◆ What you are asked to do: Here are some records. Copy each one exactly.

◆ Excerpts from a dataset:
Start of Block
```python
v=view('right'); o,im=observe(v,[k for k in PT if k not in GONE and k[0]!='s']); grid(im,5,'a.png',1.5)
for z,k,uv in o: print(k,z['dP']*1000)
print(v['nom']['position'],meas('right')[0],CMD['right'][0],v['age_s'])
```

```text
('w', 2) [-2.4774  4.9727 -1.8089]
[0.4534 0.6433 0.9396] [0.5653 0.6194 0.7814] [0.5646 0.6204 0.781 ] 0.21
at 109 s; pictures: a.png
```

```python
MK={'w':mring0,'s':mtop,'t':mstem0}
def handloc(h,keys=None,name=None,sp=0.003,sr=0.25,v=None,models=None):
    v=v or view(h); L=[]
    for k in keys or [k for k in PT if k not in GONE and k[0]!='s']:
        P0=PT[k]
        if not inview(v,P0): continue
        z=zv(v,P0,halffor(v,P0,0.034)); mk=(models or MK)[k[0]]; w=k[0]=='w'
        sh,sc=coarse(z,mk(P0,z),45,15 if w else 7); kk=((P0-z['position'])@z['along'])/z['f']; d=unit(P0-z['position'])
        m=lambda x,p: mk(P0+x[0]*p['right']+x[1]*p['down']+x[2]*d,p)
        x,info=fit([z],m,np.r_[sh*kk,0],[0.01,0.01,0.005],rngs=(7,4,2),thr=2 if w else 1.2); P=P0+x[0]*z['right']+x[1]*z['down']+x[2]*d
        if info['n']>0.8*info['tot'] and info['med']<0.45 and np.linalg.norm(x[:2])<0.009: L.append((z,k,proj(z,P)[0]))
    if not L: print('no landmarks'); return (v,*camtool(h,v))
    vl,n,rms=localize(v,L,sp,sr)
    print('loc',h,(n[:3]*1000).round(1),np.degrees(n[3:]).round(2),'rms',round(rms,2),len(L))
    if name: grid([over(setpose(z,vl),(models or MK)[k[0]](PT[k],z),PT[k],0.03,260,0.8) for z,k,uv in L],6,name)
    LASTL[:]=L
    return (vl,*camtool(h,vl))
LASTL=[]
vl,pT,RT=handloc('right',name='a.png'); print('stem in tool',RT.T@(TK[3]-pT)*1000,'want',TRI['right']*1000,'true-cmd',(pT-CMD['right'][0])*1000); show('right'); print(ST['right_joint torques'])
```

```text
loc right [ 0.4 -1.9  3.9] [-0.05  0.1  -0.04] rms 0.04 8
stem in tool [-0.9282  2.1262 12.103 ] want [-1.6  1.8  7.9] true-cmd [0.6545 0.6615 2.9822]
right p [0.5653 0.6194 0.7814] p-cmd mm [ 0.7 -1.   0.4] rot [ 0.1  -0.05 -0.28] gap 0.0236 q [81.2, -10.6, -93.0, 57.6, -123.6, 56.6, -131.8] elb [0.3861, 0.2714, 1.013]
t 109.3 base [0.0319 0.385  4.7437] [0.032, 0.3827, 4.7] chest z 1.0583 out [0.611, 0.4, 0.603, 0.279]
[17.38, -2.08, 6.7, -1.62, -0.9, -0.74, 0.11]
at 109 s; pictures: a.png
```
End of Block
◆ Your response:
```python
v=view('right'); o,im=observe(v,[k for k in PT if k not in GONE and k[0]!='s']); grid(im,5,'a.png',1.5)
for z,k,uv in o: print(k,z['dP']*1000)
print(v['nom']['position'],meas('right')[0],CMD['right'][0],v['age_s'])
```

```text
('w', 2) [-2.4774  4.9727 -1.8089]
[0.4534 0.6433 0.9396] [0.5653 0.6194 0.7814] [0.5646 0.6204 0.781 ] 0.21
at 109 s; pictures: a.png
```

```python
MK={'w':mring0,'s':mtop,'t':mstem0}
def handloc(h,keys=None,name=None,sp=0.003,sr=0.25,v=None,models=None):
    v=v or view(h); L=[]
    for k in keys or [k for k in PT if k not in GONE and k[0]!='s']:
        P0=PT[k]
        if not inview(v,P0): continue
        z=zv(v,P0,halffor(v,P0,0.034)); mk=(models or MK)[k[0]]; w=k[0]=='w'
        sh,sc=coarse(z,mk(P0,z),45,15 if w else 7); kk=((P0-z['position'])@z['along'])/z['f']; d=unit(P0-z['position'])
        m=lambda x,p: mk(P0+x[0]*p['right']+x[1]*p['down']+x[2]*d,p)
        x,info=fit([z],m,np.r_[sh*kk,0],[0.01,0.01,0.005],rngs=(7,4,2),thr=2 if w else 1.2); P=P0+x[0]*z['right']+x[1]*z['down']+x[2]*d
        if info['n']>0.8*info['tot'] and info['med']<0.45 and np.linalg.norm(x[:2])<0.009: L.append((z,k,proj(z,P)[0]))
    if not L: print('no landmarks'); return (v,*camtool(h,v))
    vl,n,rms=localize(v,L,sp,sr)
    print('loc',h,(n[:3]*1000).round(1),np.degrees(n[3:]).round(2),'rms',round(rms,2),len(L))
    if name: grid([over(setpose(z,vl),(models or MK)[k[0]](PT[k],z),PT[k],0.03,260,0.8) for z,k,uv in L],6,name)
    LASTL[:]=L
    return (vl,*camtool(h,vl))
LASTL=[]
vl,pT,RT=handloc('right',name='a.png'); print('stem in tool',RT.T@(TK[3]-pT)*1000,'want',TRI['right']*1000,'true-cmd',(pT-CMD['right'][0])*1000); show('right'); print(ST['right_joint torques'])
```

```text
loc right [ 0.4 -1.9  3.9] [-0.05  0.1  -0.04] rms 0.04 8
stem in tool [-0.9282  2.1262 12.103 ] want [-1.6  1.8  7.9] true-cmd [0.6545 0.6615 2.9822]
right p [0.5653 0.6194 0.7814] p-cmd mm [ 0.7 -1.   0.4] rot [ 0.1  -0.05 -0.28] gap 0.0236 q [81.2, -10.6, -93.0, 57.6, -123.6, 56.6, -131.8] elb [0.3861, 0.2714, 1.013]
t 109.3 base [0.0319 0.385  4.7437] [0.032, 0.3827, 4.7] chest z 1.0583 out [0.611, 0.4, 0.603, 0.279]
[17.38, -2.08, 6.7, -1.62, -0.9, -0.74, 0.11]
at 109 s; pictures: a.png
```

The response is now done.